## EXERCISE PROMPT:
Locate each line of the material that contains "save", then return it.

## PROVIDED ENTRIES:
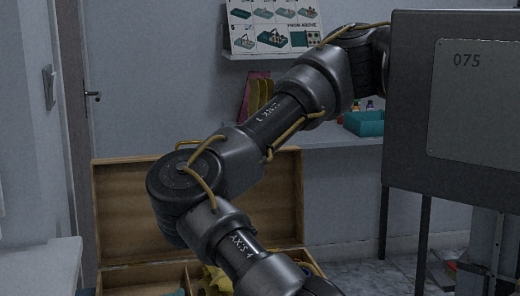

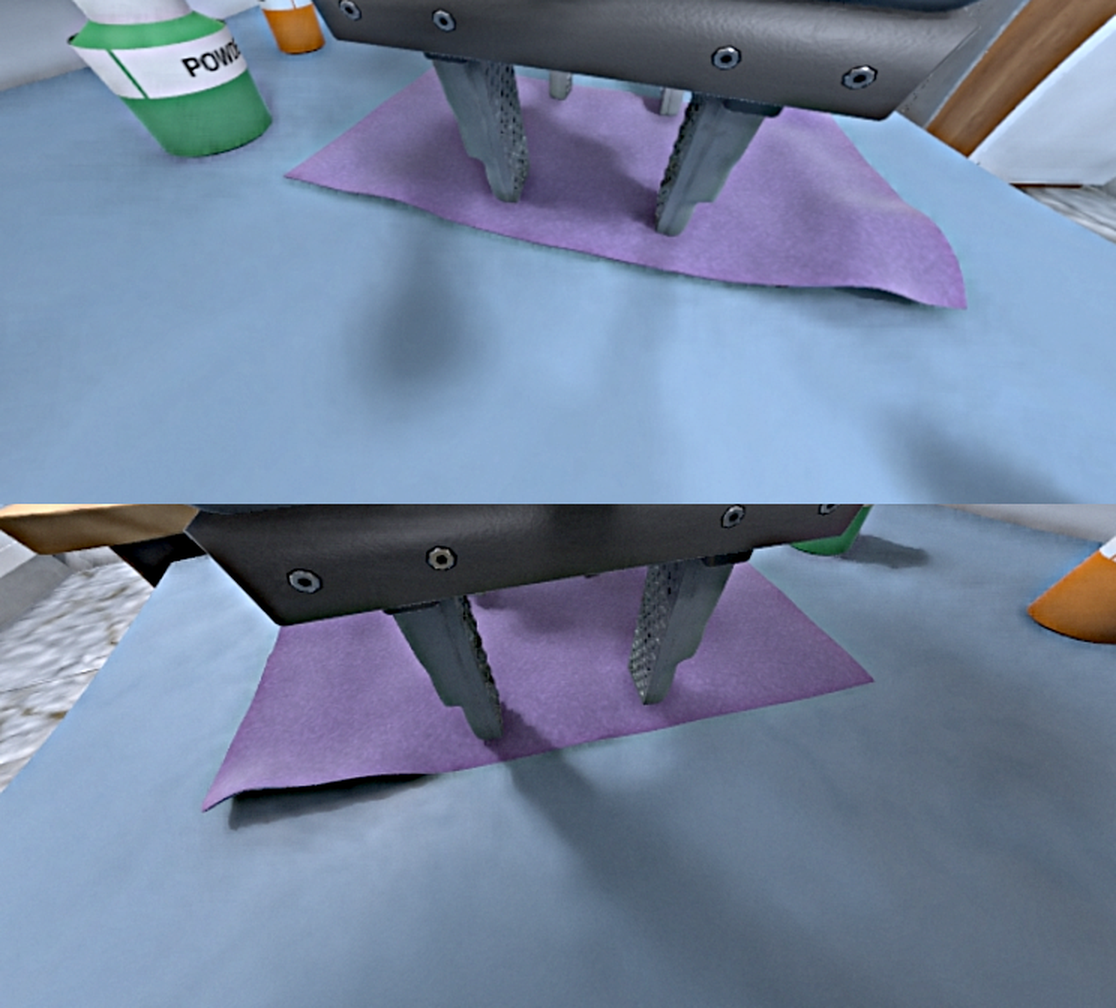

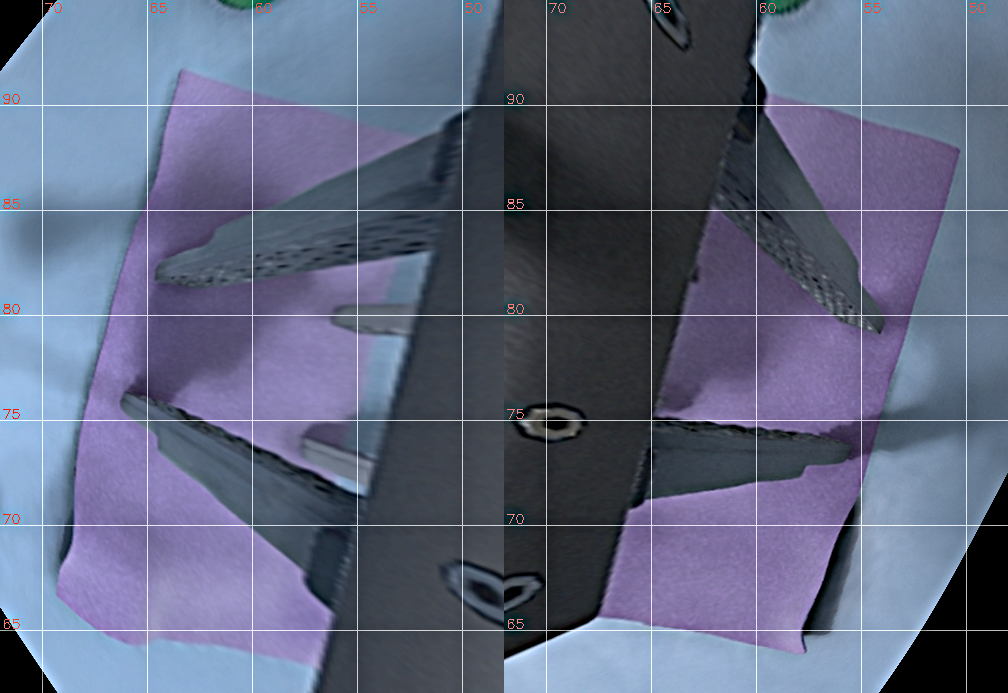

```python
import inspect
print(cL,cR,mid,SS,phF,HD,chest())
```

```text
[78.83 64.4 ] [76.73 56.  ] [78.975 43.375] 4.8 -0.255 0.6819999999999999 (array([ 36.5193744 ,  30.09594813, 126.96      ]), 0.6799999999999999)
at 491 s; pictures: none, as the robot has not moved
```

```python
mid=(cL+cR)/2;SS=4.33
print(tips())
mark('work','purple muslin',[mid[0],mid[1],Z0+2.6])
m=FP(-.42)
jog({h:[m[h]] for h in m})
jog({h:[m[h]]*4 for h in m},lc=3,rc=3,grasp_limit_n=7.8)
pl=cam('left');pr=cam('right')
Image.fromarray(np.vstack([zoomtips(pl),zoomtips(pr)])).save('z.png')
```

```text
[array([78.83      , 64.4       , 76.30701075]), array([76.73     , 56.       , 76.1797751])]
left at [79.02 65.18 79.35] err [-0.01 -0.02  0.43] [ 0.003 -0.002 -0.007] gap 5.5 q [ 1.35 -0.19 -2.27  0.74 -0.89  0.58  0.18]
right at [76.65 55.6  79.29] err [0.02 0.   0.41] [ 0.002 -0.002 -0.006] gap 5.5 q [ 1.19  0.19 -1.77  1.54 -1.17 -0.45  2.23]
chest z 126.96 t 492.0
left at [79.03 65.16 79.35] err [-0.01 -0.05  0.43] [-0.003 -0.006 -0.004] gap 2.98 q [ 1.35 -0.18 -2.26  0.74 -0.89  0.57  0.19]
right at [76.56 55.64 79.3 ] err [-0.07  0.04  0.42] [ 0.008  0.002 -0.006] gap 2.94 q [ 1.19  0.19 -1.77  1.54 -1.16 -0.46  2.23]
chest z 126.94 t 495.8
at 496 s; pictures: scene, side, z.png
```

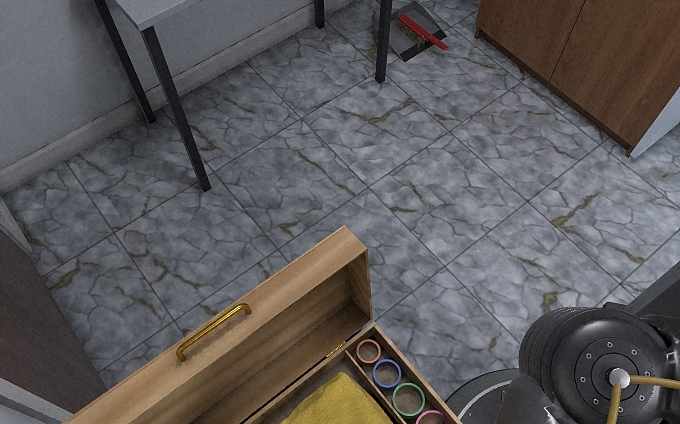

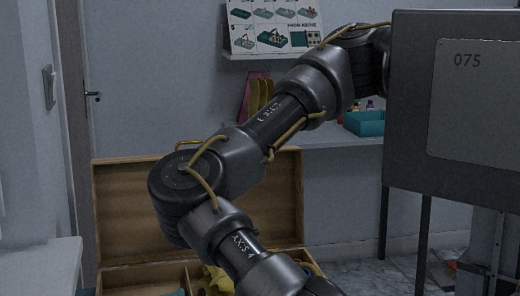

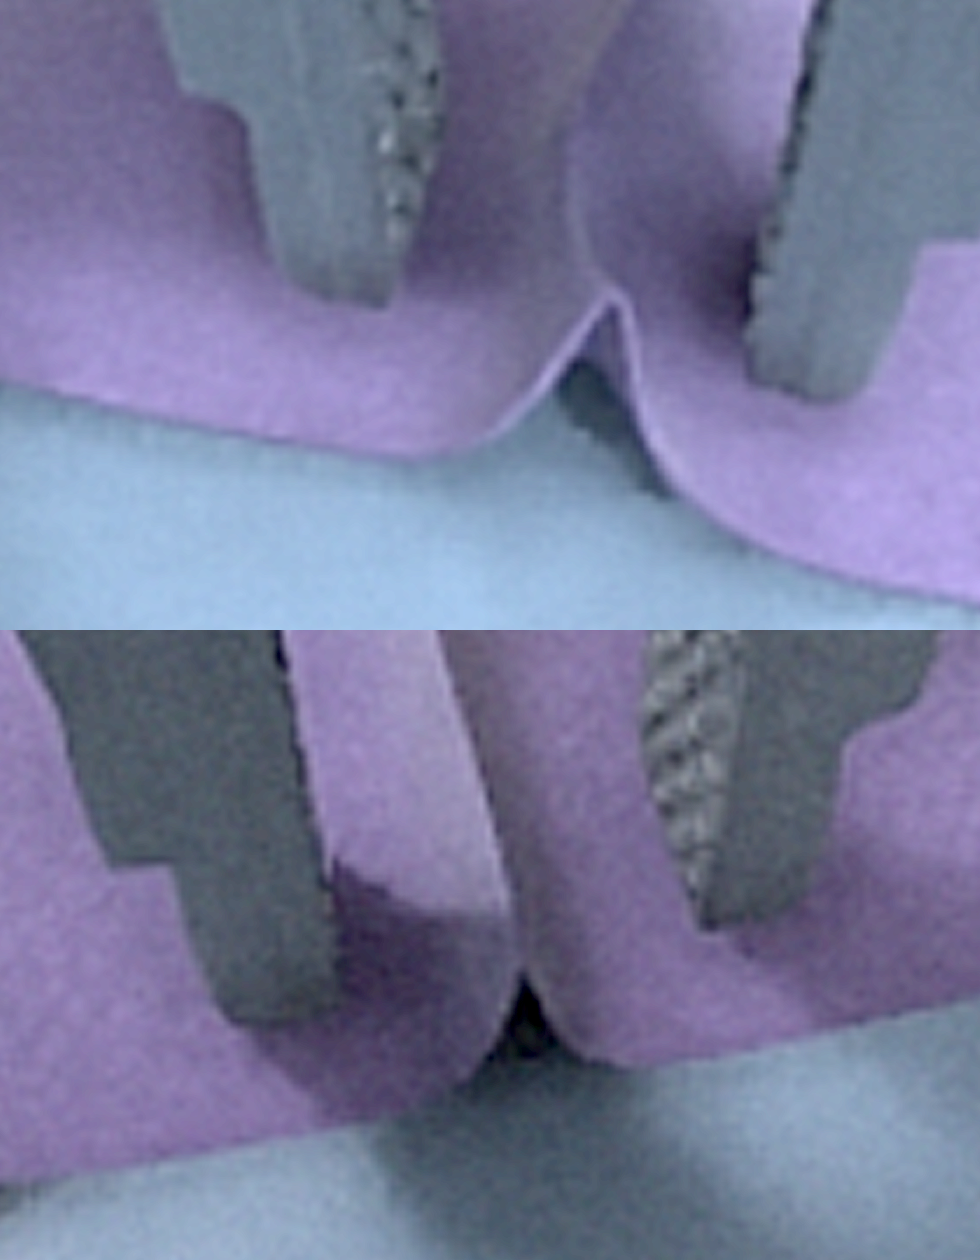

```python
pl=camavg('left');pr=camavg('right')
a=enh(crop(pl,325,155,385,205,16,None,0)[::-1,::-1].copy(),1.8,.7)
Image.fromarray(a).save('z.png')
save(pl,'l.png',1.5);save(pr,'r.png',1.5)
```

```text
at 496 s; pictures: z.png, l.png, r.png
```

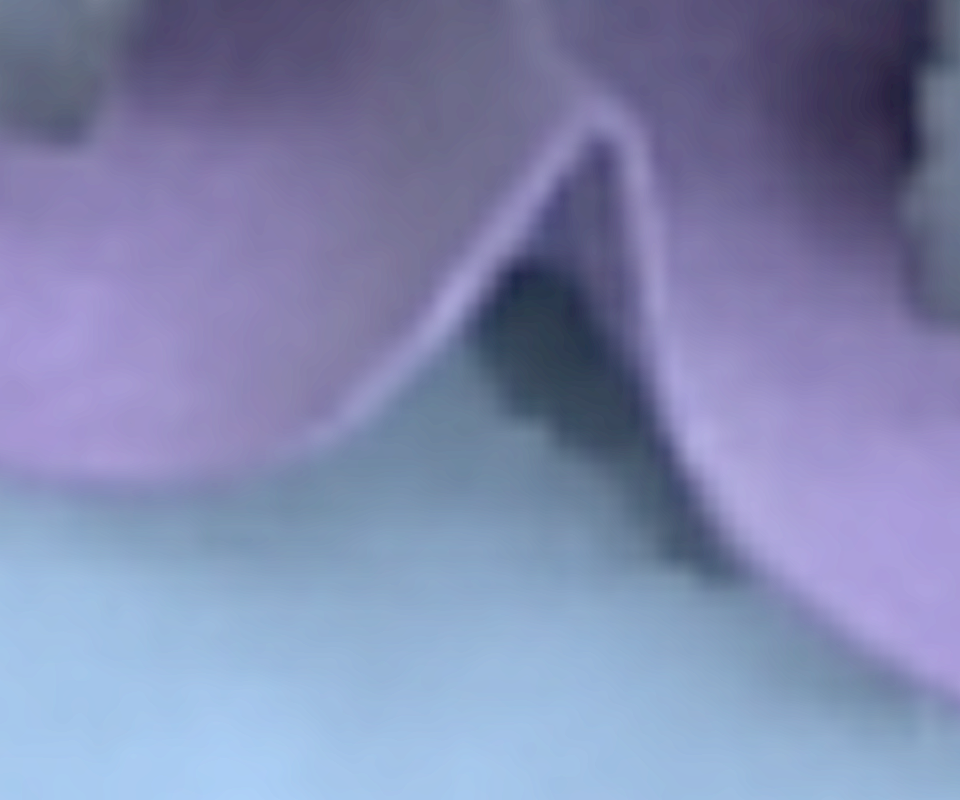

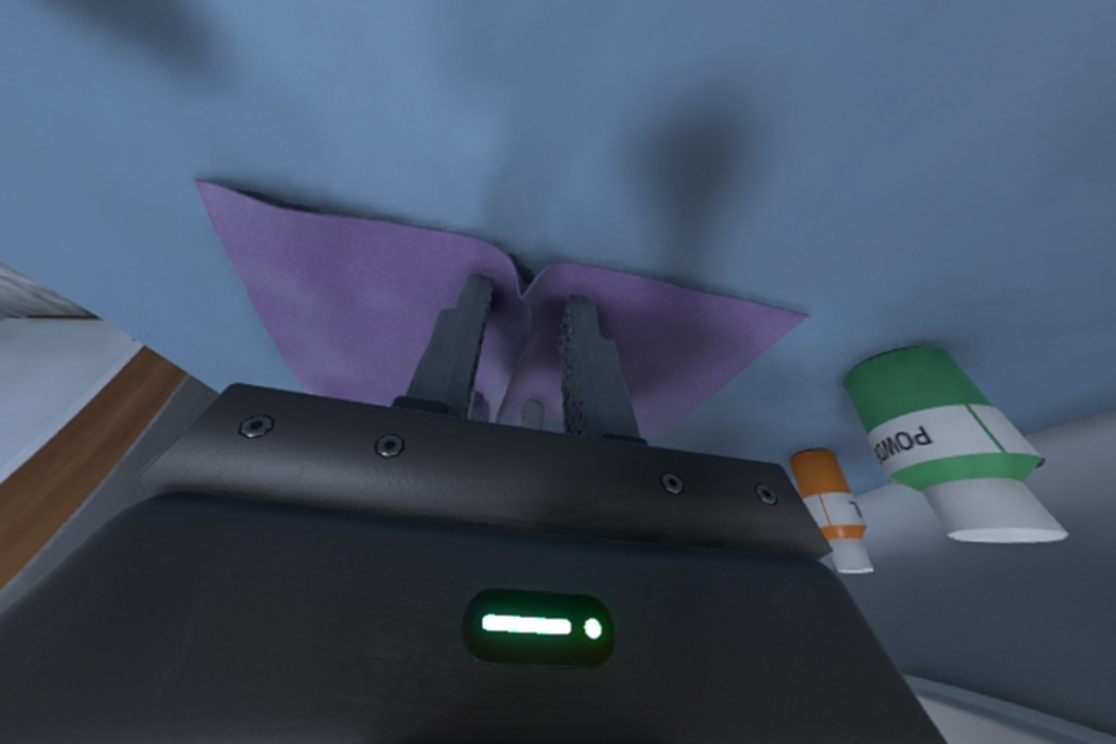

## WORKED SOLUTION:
Image.fromarray(np.vstack([zoomtips(pl),zoomtips(pr)])).save('z.png')
Image.fromarray(a).save('z.png')
save(pl,'l.png',1.5);save(pr,'r.png',1.5)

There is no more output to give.